Three years ago, Dan Dixon and Dr. Rod Hochman set about looking for new solutions to the health-care needs of low-income residents in Washington State. Dixon, vice president for external affairs at Swedish Health Services, and Hochman, CEO at Swedish, hosted a gathering of 20 global health leaders in the region. That meeting eventually spawned the Global to Local Healthcare Initiative [G2L].

A collaborative partnership of the Washington Global Health Alliance, Seattle and King County Public Health, HealthPoint, Swedish, and the cities of SeaTac and Tukwila, the G2L project seeks to improve health outcomes and reduce health disparities in the target, underserved South King County communities of Tukwila and SeaTac through the use of proven global health strategies.

In November 2010, the project commissioned PATH, a Seattle-based global health organization, to do a landscape analysis, which confirmed many of the suspicions of local health experts. Along with its significant racial, linguistic, and sociocultural diversity, high rates of poverty, and poor health are the area’s defining characteristics.
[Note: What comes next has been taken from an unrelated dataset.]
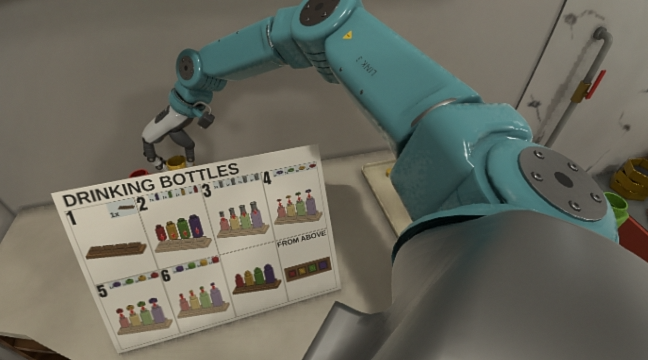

“We discovered in our assessment that SeaTac and Tukwila have large pockets of poverty with a health index nearly identical to Nairobi, Kenya,” said Dixon. “We were shocked, and sobered. It seems patently unacceptable.” The survey also revealed longstanding economic disparities between haves and have-nots.
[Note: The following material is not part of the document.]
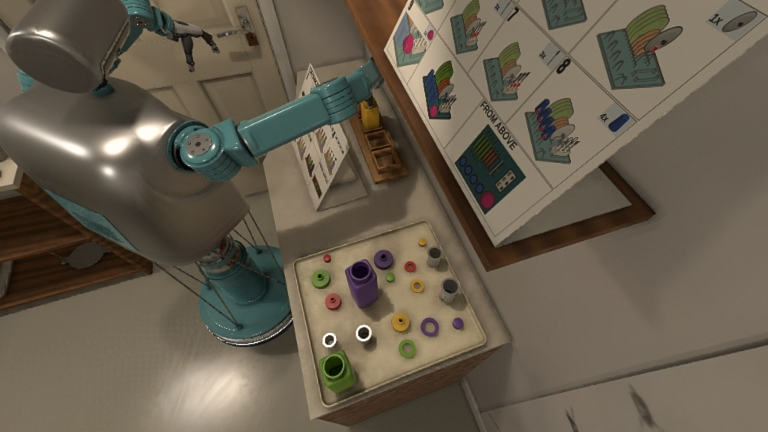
Those findings are borne out by recent demographic surveys of south King County and Tukwila-SeaTac. Compared with King County, the health indicators in those two communities are among the nation’s worst: higher incidences of chronic disease, increased infant mortality, cardiovascular disease, diabetes, asthma, and tuberculosis. A large proportion of the non-English-speaking residents are uninsured, and lack money and access to affordable health care. Local stores are inaccessible to transit and even lack fresh produce.

“While some places in King County are the healthiest in the nation, some of the least healthy are just a bike ride away,” said Dr. David Fleming, director and health officer at Seattle King County Public Health. The former director of the Gates Foundation’s Global Health Strategies Program is optimistic however.

“We are lucky to live here because we have the most expertise in global health in the world, second to Geneva, Switzerland. While we have to cope with the challenges of a resource-constrained area, there are good people here with the talent to work on those same problems,” Fleming said.